Jay Feinberg wants to be your Jewish hero

Posted

The Gift of Life

By Michael Orbach

Issue of September 17, 2010/ 9 Tishrei 5771

At the cozy restored mansion in Hewlett that houses the Stella K. Abraham (SKA) High School for Girls, Jay Feinberg, executive director of the Gift of Life, was convincing the roughly 200 girls in the auditorium to vote for him. Feinberg wasn’t running for political office, but on a quest to capture one of the top 20 spaces on the Jewish Community Heroes contest.

The contest, sponsored by The Jewish Federation of North America, is conducted through online voting. As of The Jewish Star’s press deadline on Wednesday afternoon, Feinberg was safely ensconced in second place with over 9,000 votes. The top 20 vote getters present at an annual Jewish Federation meeting and possibly win $25,000 for their organization.

Feinberg knows exactly what he would use the money for. The Gift of Life is a bone marrow registry. Bone marrow comprises the stem cells found inside large bones that produce the components of blood — red, white and platelet cells. Bone marrow transfers are an effective treatment for a number of cancers. Possible donors are tested through a cheek swab, each at a cost of $54 to process. Winning the contest, Feinberg explained on Monday, Sept. 13, would mean “450 cheek swabs.”

Feinberg delivered his speech during the Aseret Y’mei Teshuva, the 10 days of repentance that began with Rosh Hashanah and will culminate with Yom Kippur this weekend, since the school had chosen Gift of Life as the charity they would raise money for during the school’s annual tzedaka campaign.

“Last year, our community became more aware of the need for a larger bone marrow donor registry,” Rabbi Yosef Zakutinsky of SKA explained. “In addition, we were so awed and inspired by Jay Feinberg’s story, and felt the need to spread awareness and raise funds for his fantastic organization.”

As for stories, Feinberg has a compelling one. As he explained to the audience, he was not coming as the executive director of the Gift of Life, but as a cancer survivor. At 22, he recalled, “Everything was going along great,” until he found himself in the emergency room with a doctor who was explaining that he had leukemia. Later at the Memorial Sloan-Kettering Cancer Center, Feinberg’s situation proceeded to get worse.

Chemotherapy would work for him for three years, but after that would probably become ineffective, he was told. The doctor advised him to go home and make a bucket list of everything he wanted to do before he kicked the bucket, as the expression goes, and do them in those three years. After that, doctors would reassess what methods could be used to fight his cancer. However, the doctor did offer one slight ray of hope.

“Transplants can save your life,” Feinberg said the doctor told him. “But, you’ll never get one, since you’re Jewish.”

The doctor was not being anti-Semitic; he was simply pointing to the fact that at the time of Feinberg’s diagnosis in 1991, very few possible Jewish donors were in the existing bone marrow registries. The doctor didn’t count on one factor, however.

“The power of the Jewish mother,” Feinberg told the audience. “She wasn’t going to see her son die.”

The Feinberg family began a marathon of bone marrow drives across the United States, Canada and Israel. Even the tiny Jewish community in Tokyo held one. At the time, samples were obtained through blood samples instead of the easy cheek swabs. Over 60,000 people were tested in 240 drives.

After four years the chemotherapy became ineffective but Feinberg still did not have a match. The Wisconsin Institute for Torah Study, a small yeshiva of 130 students held one of the final drives. At the last minute one of the volunteer organizers couldn’t make it and his sister took his place. The sister was afraid of needles but at the last minute decided to get tested. She was Feinberg’s perfect match.

“That’s the reason I’m here today.” Feinberg explained.

After his successful transplant, Feinberg continued to the organization his family founded.
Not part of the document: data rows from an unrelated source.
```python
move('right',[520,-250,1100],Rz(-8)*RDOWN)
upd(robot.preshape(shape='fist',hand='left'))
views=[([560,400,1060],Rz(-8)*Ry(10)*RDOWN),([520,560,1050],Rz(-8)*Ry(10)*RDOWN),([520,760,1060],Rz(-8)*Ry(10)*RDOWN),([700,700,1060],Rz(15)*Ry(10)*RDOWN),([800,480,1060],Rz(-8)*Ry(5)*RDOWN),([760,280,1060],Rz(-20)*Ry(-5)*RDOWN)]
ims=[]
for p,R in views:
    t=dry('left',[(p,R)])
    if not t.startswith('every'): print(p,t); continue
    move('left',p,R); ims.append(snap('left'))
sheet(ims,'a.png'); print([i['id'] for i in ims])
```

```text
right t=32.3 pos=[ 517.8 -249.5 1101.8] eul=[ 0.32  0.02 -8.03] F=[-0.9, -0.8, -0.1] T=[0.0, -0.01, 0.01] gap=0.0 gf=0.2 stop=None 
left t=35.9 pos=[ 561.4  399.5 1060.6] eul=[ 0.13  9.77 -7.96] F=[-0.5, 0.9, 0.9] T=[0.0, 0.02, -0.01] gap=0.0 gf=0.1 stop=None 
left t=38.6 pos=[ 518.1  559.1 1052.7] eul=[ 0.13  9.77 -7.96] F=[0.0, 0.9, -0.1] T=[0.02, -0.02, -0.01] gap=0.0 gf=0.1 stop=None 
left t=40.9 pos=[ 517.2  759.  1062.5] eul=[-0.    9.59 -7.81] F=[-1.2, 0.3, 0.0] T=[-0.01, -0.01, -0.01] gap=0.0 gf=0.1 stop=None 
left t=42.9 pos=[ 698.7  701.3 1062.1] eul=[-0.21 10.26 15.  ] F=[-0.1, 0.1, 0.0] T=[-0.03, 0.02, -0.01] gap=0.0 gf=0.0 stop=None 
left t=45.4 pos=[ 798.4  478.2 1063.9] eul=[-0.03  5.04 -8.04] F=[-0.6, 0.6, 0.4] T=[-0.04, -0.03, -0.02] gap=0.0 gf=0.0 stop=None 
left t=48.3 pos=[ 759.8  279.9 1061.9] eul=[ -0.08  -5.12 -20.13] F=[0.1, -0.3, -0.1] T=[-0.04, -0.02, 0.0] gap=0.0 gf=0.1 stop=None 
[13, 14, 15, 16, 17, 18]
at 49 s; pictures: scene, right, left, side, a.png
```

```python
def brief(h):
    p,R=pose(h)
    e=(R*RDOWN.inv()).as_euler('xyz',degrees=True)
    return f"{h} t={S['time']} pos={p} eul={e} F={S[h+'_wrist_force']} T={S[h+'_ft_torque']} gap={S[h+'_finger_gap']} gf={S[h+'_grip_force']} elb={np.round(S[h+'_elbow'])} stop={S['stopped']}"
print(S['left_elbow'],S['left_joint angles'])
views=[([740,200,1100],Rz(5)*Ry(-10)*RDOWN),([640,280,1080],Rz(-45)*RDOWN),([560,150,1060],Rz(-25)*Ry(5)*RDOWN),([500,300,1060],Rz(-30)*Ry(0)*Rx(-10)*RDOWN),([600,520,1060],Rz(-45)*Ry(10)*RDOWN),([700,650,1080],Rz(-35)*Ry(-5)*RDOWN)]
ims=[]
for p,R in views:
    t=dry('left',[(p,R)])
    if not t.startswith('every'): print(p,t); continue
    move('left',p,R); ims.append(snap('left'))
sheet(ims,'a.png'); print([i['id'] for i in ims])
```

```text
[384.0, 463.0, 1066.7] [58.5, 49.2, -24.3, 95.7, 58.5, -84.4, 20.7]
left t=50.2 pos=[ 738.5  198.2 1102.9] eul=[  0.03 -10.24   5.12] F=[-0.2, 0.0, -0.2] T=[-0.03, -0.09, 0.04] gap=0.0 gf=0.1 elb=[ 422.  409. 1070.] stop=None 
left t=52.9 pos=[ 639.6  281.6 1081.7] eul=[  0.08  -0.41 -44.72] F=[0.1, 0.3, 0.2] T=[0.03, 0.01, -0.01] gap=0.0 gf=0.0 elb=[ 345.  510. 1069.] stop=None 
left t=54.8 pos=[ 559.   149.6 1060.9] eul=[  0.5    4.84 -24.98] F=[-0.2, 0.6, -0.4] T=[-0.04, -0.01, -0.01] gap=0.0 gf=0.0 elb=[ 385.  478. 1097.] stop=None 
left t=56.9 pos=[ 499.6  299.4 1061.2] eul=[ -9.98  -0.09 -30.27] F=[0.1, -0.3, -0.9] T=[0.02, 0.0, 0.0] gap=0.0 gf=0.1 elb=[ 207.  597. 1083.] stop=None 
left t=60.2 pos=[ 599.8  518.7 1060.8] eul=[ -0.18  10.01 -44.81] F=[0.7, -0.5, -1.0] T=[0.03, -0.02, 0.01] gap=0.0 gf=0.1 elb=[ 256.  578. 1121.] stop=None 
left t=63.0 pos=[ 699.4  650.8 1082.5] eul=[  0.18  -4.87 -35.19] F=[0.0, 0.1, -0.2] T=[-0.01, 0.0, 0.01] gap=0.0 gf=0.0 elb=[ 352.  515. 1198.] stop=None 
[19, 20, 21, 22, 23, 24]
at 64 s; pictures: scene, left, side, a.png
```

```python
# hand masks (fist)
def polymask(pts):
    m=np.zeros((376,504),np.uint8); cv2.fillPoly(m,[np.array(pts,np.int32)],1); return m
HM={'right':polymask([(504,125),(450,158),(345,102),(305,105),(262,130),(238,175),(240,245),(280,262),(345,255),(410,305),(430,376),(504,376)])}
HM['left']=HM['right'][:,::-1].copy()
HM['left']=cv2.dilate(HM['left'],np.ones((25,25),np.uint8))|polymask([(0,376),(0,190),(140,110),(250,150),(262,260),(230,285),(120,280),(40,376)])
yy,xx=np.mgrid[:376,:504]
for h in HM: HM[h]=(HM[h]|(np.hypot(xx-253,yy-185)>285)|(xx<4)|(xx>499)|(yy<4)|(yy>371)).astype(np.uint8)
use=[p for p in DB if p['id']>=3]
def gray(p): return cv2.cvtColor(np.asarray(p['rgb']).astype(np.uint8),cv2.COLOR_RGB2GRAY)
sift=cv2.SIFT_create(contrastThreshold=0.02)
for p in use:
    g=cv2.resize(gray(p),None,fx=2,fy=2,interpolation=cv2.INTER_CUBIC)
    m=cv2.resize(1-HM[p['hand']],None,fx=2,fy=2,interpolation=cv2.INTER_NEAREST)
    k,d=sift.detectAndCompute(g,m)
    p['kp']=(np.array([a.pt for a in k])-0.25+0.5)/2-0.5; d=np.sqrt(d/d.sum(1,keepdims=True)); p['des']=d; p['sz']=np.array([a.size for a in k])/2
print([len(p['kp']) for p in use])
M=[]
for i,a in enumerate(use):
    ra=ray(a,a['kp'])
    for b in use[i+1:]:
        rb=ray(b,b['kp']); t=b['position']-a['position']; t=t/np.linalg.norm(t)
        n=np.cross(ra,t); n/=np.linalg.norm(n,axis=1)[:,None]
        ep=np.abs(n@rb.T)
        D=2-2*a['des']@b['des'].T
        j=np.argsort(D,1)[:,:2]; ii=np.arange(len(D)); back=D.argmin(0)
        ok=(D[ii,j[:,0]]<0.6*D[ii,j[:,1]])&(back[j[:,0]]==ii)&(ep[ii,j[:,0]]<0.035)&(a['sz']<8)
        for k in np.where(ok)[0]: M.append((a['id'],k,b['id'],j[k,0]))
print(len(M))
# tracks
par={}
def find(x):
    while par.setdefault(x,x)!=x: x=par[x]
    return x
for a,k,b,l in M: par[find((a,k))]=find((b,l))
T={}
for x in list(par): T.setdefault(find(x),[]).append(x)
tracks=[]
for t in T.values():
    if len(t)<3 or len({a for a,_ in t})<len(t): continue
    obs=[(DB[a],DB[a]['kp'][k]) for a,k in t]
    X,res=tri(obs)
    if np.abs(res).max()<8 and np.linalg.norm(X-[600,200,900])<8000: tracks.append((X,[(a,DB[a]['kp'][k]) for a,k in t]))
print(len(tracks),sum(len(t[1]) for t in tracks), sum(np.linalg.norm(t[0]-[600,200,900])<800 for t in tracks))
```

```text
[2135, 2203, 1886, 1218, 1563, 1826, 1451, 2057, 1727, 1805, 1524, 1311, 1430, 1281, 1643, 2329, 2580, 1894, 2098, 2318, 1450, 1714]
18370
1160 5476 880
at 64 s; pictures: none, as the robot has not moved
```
“I couldn’t let what we created vanish,” he said.

So far the organization has over 170,000 possible bone marrow donors in its registry; he hopes to eventually have 300,000.

Though while he’s aiming to be a Jewish community hero, Feinberg maintains that he himself is not a hero; the donors are. As an example he pointed to a red haired teacher in the audience: Yael Gelernter, a Tanach teacher, whose husband, Eli, has been a bone marrow donor on two separate occasions.

“You’re saving someone’s life,” Gelernter explained. “It’s painful, but it’s worth it.”